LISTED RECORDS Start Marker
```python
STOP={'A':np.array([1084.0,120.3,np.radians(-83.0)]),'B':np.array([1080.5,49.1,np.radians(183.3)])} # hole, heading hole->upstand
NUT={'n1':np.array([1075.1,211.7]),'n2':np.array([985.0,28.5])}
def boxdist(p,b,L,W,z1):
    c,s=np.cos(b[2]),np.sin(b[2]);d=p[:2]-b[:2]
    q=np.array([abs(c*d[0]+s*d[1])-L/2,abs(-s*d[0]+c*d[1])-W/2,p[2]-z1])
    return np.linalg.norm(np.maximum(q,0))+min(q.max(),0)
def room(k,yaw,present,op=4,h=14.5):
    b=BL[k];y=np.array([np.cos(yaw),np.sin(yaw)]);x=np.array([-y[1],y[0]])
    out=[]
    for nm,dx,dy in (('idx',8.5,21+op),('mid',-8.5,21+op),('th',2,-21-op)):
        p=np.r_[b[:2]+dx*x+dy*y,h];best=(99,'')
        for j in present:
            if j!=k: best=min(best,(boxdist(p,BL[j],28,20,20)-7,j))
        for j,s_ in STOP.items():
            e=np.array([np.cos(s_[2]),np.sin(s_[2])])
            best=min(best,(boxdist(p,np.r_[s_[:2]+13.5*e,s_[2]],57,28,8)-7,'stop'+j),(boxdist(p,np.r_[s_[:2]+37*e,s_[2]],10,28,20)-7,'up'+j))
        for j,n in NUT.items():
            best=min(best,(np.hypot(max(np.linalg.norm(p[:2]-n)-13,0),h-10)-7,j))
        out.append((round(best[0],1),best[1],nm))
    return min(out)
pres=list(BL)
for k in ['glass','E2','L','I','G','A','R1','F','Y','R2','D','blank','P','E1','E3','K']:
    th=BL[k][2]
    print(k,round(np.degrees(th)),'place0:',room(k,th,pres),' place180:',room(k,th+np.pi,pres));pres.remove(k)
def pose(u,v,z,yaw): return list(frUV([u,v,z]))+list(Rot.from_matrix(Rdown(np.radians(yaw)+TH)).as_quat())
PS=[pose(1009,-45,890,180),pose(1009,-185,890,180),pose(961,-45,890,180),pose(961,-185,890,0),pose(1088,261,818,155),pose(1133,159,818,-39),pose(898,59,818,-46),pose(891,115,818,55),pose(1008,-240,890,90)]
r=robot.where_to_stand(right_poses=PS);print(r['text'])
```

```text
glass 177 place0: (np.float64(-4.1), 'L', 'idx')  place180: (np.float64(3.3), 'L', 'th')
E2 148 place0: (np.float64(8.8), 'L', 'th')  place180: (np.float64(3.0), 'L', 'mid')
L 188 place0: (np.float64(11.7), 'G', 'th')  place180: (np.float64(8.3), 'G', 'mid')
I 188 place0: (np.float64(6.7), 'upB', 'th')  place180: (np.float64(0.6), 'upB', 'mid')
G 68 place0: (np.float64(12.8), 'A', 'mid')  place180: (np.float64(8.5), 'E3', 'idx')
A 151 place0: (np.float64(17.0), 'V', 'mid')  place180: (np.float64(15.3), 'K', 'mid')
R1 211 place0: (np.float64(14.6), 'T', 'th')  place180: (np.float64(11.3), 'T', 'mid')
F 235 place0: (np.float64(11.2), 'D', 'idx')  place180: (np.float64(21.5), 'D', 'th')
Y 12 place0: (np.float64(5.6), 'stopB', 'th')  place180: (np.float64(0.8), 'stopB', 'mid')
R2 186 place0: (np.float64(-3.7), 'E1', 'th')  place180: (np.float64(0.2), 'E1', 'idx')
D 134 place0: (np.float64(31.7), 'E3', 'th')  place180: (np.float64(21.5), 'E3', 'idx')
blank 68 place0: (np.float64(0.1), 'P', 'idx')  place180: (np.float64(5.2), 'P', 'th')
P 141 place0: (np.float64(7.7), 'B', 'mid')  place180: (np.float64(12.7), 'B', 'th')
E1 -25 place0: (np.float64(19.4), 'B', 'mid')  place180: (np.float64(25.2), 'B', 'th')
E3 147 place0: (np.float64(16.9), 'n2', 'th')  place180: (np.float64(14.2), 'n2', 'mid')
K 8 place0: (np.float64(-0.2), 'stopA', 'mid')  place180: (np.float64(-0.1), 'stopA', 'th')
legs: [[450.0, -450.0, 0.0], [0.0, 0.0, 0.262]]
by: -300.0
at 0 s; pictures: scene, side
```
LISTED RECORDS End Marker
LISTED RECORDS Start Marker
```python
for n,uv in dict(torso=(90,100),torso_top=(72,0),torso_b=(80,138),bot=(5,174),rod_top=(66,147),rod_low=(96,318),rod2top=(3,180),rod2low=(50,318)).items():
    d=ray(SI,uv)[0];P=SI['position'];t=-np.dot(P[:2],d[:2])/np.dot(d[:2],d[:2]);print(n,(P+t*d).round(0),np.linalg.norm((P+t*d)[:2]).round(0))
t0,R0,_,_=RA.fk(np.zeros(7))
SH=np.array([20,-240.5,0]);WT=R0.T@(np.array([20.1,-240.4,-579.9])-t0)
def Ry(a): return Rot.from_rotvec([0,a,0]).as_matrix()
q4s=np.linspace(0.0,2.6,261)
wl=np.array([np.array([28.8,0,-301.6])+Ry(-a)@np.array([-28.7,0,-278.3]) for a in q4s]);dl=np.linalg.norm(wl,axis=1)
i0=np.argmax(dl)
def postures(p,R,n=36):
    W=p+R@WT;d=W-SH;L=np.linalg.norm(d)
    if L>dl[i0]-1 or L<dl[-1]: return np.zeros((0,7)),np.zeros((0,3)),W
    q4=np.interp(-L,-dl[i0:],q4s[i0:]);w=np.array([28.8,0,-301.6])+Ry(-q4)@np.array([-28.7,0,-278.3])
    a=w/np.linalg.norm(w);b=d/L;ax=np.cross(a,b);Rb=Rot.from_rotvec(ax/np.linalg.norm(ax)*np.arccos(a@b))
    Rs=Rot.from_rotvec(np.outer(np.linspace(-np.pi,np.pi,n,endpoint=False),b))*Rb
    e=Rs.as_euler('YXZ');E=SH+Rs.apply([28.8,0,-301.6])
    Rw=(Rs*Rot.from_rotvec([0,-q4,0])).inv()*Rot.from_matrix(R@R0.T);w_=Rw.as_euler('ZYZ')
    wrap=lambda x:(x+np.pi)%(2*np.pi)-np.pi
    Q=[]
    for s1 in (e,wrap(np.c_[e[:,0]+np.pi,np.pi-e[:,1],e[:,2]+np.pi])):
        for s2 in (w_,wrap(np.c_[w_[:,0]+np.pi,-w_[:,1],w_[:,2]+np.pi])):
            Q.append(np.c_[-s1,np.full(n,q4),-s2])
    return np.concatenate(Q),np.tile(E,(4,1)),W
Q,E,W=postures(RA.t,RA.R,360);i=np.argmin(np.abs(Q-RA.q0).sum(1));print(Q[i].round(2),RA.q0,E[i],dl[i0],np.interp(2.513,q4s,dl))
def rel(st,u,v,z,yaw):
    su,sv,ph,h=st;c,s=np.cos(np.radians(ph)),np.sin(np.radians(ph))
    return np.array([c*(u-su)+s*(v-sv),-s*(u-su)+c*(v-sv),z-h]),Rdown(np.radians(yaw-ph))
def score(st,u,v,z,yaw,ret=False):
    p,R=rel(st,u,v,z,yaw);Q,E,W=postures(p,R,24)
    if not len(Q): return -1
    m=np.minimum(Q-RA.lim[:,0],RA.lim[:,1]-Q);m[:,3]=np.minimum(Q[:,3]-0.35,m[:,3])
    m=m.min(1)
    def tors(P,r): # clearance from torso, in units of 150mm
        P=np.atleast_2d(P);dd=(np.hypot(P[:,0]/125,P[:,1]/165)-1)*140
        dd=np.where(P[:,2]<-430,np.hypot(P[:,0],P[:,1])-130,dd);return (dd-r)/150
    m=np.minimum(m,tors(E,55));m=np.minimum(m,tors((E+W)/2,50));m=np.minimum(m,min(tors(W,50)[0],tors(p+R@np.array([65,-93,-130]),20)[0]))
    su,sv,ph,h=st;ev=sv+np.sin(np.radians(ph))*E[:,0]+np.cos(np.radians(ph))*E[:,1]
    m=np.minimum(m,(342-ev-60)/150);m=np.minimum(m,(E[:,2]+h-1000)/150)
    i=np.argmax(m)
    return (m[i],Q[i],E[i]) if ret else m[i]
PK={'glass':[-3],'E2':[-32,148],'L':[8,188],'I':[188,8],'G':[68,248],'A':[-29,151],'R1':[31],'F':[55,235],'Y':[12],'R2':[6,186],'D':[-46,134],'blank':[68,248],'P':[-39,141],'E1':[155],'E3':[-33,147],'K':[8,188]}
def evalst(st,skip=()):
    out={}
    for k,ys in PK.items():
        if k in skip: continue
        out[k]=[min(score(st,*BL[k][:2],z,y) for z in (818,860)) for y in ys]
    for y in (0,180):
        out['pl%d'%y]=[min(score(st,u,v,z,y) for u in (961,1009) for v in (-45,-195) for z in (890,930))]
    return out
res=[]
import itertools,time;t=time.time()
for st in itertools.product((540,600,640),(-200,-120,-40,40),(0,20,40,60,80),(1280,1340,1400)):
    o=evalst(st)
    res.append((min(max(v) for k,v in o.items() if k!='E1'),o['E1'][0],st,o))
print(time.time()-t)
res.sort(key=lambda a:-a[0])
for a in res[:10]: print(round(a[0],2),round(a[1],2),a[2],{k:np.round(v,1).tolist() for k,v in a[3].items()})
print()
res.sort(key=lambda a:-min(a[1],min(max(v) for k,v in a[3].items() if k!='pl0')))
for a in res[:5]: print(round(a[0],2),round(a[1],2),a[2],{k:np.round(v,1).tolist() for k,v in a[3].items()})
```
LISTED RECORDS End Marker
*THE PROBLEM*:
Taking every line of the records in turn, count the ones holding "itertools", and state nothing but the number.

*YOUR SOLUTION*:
2